Open giuseppeg opened 8 years ago

giuseppeg commented 8 years ago

Hey Jarno, great docs and tips! You're one of the few guys who mention inheritance, kudos to you :)

fwiw we implemented a styles encapsulation feature in suitcss preprocessor that tries to solve this issue by making inheritance opt-in and predictable i.e. you have to specifically set inherited properties to inhert like font-size: inherit.

The idea doesn't require a preprocessor but obviously with one you can automate the process.

I just wanted to mention it, up to you if you want to include a paragraph about this.

nhavar commented 8 years ago

CSS Modules is also worth mentioning from the pre-processor front. You can define what classes are global or local as well as compose classes and it can work with SASS. It allows you to keep class names simple because at the end of the day it hashes them to avoid conflicts.

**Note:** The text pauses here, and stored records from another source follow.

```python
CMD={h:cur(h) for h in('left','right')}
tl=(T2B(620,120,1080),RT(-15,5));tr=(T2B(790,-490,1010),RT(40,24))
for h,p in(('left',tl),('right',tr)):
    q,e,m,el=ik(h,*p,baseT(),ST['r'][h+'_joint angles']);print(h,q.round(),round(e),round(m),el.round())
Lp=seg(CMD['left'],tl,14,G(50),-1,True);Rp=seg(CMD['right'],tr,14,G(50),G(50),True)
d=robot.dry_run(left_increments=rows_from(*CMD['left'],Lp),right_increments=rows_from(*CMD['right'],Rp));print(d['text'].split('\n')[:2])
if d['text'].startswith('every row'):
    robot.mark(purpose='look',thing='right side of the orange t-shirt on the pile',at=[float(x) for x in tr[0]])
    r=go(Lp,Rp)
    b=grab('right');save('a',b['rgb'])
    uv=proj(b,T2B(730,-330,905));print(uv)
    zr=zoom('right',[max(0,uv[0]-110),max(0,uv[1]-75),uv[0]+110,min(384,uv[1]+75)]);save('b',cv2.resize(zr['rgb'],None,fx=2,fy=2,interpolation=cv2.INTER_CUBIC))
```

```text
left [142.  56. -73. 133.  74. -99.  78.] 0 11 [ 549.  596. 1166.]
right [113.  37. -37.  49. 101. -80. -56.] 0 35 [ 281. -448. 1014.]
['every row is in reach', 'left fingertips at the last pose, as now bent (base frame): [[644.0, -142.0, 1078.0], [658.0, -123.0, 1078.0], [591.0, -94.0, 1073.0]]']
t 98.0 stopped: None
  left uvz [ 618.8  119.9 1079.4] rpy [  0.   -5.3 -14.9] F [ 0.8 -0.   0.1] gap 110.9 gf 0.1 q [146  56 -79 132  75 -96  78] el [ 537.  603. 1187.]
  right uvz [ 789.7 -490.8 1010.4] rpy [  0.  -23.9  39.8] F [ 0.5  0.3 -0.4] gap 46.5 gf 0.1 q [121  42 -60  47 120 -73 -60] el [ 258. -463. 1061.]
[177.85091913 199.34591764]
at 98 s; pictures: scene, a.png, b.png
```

jareware commented 8 years ago

@giuseppeg thanks!

I took a look at suits-preprocessor and the encapsulate-option indeed seems interesting! The example code (http://codepen.io/simonsmith/pen/BLOyAX) was a good way to explain it. So it seems like it'd be a way to automate what I describe in this section with:

Just brute-forcing it: if you include a CSS reset for every element of every component, and attach it to a selector that always wins over the 3rd party ones, you're golden.

Right?

jareware commented 8 years ago

@nhavar that's a good point, I should have brought up CSS Modules as several people have pointed out to me. I didn't cover them because I consider them to be part of the CSS-in-JS movement which I purposefully ruled out of scope for this specific article, but due to the isolation properties you mention it definitely is closely related, and should get a mention.

I'll fix this in a "2nd edition" which I can push out soon, I hope. :) Thanks for the feedback!

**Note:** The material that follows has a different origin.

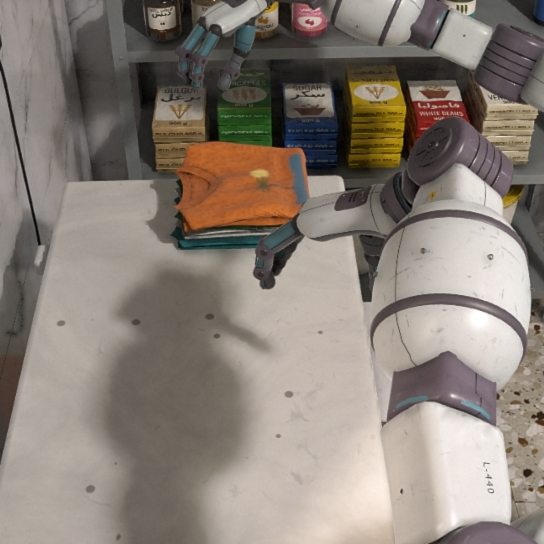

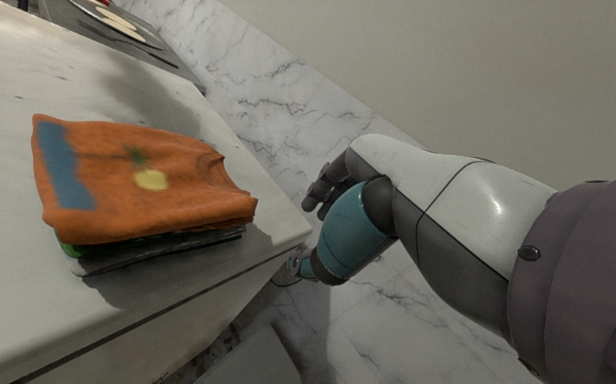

giuseppeg commented 8 years ago

@jareware exactly, a mix of that point and all: initial. With a naming convention like BEM or SUIT specificity shouldn't be a big issue until you use 3rd parties code that doesn't adhere to those methodologies :)

In this case CSS-in-JS like solutions or ShadowDOM are the only way. FYI I recently learnt that inheritance still applies to ShadowDOM i.e. elements in the ShadowDOM inherit properties like color, font-size from the real DOM but elements like date or range input just reset inherited props like we do in suitcss.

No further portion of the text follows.